Renault Group and Nissan Motor have announced a definitive agreement to restructure the Renault-Nissan-Mitsubishi alliance, but unresolved issues and «foggy area» still remained.
The plan for reformatting the Renault-Nissan-Mitsubishi alliance was presented by its participants in February of this year, then it was expected that the final version of the agreement would be formed in the first quarter, but the approval process took more time and only today the press services of Renault and Nissan released releases stating that the bosses agreed on everything, although in reality this is not entirely true.
Recall that the Renault-Nissan-Mitsubishi alliance cracked at the seams at the end of 2018 after the arrest in Japan of its chief architect, Carlos Ghosn, we told the story of the issue in a separate article. It took the members of the alliance nearly five years to re-agree on a conscientious life. The agreement reached solves the most important problem — inequality in cross-share ownership. Renault Group now owns 43.4% of Nissan Motor, while Nissan owns only 15% of Renault Group. Mitsubishi Motors joined the alliance only in 2016 and acts in it as a satellite of Nissan (Nissan Motor owns a 34% stake in Mitsubishi Motors), that is, in fact, does not affect the format of the transaction.

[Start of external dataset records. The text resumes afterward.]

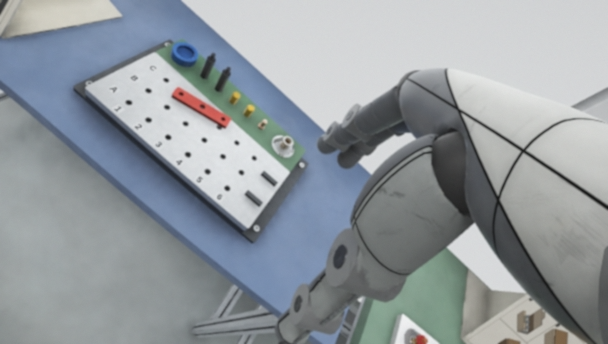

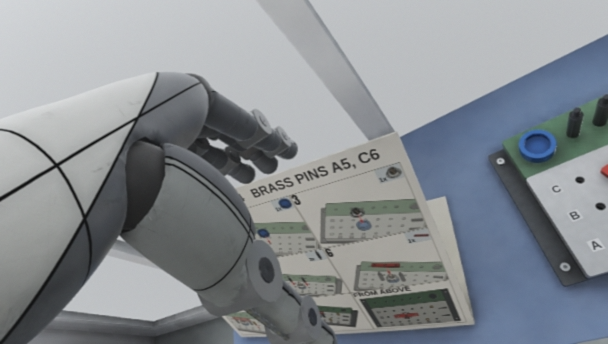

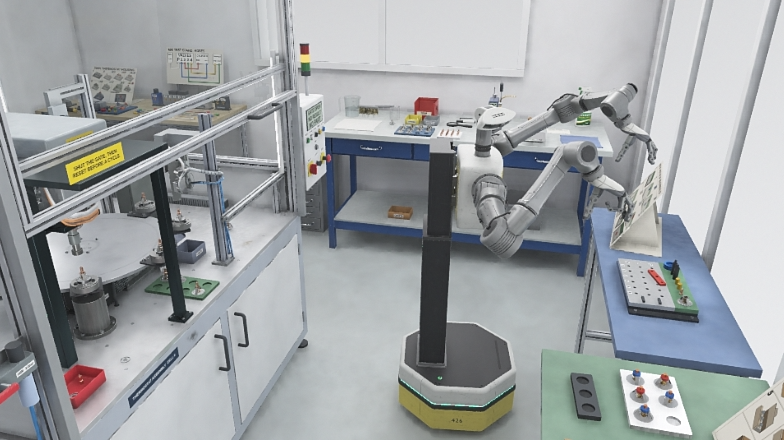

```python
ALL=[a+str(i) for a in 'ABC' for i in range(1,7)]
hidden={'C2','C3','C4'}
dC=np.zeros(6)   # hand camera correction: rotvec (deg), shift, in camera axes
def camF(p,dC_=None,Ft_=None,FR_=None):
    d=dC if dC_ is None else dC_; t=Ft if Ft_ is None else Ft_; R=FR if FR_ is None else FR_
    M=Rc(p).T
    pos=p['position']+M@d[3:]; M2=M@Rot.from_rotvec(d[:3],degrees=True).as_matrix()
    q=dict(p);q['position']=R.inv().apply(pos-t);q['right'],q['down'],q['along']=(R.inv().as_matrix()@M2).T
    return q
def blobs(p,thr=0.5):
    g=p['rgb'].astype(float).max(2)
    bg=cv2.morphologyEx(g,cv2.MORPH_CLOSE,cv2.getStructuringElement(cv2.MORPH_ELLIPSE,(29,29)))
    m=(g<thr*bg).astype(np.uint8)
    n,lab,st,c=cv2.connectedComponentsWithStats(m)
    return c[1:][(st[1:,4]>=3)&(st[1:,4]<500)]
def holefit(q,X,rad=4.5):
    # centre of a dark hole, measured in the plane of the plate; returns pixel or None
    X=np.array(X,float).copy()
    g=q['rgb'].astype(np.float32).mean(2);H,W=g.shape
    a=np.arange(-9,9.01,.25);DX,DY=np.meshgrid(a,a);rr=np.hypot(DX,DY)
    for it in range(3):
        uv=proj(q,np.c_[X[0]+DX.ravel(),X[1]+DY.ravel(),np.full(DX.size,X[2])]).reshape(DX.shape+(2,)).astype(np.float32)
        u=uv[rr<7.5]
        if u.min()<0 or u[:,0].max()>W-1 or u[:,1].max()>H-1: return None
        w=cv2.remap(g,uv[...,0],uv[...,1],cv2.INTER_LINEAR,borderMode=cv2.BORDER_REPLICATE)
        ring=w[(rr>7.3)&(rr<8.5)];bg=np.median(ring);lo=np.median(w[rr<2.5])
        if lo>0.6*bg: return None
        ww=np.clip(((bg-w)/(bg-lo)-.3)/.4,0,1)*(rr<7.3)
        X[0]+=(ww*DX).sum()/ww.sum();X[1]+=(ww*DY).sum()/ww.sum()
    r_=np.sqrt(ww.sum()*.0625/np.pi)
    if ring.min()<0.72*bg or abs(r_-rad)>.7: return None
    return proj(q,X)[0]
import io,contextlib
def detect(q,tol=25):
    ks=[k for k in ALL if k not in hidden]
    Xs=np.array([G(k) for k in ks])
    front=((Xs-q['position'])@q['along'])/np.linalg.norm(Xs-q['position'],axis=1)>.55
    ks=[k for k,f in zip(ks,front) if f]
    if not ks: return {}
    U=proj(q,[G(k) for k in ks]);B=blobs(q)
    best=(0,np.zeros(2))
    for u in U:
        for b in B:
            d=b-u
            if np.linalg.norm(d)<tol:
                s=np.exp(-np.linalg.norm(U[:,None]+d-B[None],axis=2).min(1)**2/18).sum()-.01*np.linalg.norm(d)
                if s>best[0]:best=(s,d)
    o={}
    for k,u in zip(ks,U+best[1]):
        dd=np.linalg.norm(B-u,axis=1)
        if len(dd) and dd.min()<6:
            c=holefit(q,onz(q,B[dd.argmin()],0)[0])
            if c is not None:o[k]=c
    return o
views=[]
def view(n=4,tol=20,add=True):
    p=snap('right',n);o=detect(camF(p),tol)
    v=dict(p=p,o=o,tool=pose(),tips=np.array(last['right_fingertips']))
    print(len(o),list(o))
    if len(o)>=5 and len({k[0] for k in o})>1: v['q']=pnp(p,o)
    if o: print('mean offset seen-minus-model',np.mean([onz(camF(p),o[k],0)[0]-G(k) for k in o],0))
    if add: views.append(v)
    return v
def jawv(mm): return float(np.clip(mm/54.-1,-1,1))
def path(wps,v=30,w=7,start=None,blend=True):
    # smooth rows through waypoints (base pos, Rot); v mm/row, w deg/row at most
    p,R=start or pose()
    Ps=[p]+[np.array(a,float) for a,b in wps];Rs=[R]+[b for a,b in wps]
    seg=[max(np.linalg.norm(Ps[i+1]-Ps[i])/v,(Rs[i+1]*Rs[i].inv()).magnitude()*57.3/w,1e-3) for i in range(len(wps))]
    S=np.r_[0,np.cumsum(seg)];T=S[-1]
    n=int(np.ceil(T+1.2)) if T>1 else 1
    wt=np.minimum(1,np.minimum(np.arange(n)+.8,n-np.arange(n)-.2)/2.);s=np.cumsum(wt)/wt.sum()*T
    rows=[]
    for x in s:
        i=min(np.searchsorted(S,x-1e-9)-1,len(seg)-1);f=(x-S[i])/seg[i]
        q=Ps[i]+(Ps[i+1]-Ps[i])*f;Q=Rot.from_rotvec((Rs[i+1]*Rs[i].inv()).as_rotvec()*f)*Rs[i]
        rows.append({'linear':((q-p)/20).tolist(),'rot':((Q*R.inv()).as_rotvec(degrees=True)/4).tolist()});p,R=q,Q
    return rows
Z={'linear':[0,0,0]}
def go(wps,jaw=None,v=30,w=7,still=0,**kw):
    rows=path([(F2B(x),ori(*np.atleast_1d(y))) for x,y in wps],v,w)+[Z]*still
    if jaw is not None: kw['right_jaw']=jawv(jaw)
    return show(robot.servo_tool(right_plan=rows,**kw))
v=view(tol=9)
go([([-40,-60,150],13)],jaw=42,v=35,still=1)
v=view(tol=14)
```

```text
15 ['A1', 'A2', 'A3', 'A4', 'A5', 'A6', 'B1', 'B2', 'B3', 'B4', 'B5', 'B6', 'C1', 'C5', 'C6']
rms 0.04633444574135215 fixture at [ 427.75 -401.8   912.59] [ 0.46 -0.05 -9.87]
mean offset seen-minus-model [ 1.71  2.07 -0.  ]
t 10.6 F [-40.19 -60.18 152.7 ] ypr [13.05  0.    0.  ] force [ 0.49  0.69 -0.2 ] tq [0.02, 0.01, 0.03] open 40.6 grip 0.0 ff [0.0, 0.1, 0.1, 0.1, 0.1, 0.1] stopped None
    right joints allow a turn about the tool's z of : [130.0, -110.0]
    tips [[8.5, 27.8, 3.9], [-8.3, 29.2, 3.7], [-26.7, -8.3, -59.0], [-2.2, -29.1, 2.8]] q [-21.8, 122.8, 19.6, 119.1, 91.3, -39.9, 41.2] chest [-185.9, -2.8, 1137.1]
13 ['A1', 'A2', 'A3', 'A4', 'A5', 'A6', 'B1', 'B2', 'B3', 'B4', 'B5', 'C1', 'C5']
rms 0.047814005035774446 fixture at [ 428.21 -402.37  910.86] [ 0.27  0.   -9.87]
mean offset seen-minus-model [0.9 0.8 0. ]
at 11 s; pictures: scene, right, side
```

The February agreements on the redistribution of shares were slightly adjusted, but their essence did not fundamentally change. Renault Group will transfer 28.4% of Nissan Motor shares to a French trust fund, but will continue to receive dividends and profits from these shares until they are sold. The trustee has the authority to sell the shares of Nissan Motor held in the trust at any time if it is to the benefit of the Renault Group, and Nissan Motor has a priority right to purchase these shares or may make a priority choice in favor of a third party. There is no time limit for holding Nissan Motor shares in a French trust. The voting on the shares held in the trust will be neutral, except for certain specific issues. The voting rights of Renault Group and Nissan Motor will be limited to 15 percent of each other's shares, there is no specific agreement on the number of representatives on the boards of directors yet.

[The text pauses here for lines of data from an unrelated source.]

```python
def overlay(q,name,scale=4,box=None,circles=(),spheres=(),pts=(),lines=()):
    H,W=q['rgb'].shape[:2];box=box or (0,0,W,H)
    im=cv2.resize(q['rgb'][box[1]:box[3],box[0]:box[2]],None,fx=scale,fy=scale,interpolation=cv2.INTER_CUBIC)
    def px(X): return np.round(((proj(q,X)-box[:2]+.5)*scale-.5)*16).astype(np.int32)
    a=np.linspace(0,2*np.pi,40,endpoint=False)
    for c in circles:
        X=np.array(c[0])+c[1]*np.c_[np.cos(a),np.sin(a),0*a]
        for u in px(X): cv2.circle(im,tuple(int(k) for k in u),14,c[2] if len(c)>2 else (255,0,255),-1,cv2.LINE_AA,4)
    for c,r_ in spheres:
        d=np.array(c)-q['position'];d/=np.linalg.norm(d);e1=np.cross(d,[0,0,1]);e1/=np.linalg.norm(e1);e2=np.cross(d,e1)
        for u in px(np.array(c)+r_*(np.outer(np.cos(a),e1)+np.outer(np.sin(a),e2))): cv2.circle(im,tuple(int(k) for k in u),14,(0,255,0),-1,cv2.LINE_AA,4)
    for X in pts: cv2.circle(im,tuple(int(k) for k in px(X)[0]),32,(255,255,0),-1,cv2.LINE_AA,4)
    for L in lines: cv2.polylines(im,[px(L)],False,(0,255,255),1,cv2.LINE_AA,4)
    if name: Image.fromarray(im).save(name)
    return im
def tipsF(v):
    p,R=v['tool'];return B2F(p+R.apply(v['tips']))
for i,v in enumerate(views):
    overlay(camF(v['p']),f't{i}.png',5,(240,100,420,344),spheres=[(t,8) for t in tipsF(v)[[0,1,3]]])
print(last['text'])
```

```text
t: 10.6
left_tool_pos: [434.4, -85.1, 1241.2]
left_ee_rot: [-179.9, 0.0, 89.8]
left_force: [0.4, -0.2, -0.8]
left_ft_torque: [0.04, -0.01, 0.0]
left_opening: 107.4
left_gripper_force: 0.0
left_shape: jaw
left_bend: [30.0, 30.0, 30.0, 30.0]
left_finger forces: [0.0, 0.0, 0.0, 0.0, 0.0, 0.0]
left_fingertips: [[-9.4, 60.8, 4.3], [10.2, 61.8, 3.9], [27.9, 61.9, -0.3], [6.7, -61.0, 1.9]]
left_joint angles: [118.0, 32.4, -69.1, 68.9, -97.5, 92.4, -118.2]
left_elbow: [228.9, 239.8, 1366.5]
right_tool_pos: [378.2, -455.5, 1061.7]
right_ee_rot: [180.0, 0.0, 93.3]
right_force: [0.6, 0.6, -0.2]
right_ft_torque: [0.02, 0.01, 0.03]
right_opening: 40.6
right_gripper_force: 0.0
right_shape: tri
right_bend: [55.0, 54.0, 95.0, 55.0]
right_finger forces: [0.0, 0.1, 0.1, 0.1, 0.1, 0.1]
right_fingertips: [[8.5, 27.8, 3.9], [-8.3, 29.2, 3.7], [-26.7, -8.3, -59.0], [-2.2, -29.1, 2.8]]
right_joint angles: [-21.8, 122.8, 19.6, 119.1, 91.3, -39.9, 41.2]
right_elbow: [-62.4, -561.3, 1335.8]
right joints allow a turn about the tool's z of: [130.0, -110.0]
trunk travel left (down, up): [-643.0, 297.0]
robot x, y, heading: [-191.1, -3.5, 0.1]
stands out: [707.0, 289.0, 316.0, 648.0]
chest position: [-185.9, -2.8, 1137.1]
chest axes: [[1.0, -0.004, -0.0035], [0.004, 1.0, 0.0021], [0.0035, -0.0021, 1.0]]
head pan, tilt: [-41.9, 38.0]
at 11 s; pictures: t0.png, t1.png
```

The main geographical areas of joint work of the renewed alliance now, as in February, are Latin America, India and Europe are named, however, all February details about new models disappeared from the description of the final version of the deal. Instead, it has been announced that Nissan will invest 600 million euros in a new electric vehicle division of the Renault Group, called Ampere, which will eventually be spun off into a separate company for an IPO.
Nissan has no direct relationship with the Renault and Geely motor joint venture launched earlier this month and, together with Mitsubishi, will only be its client.
Note that China, the largest automotive market, is not indicated in the restructuring plan of the alliance. The Renault brand left China in 2020, and Nissan is rapidly losing ground here under the onslaught of rapidly developing local, Chinese brands.
European and Japanese companies today cannot compete with Chinese companies in the pace of introducing new electric vehicles to the market. For example, the serial Nissan Ariya electric crossover presented in 2020 appeared at most dealers only this year, and even then in limited quantities, while Chinese competitors (for example, Nio) have already changed generations during this time. The sluggishness of the management apparatus of European and Japanese companies is especially clearly seen in the example of the Renault-Nissan-Mitsubishi alliance, and there is a feeling that the reboot will not significantly change its life.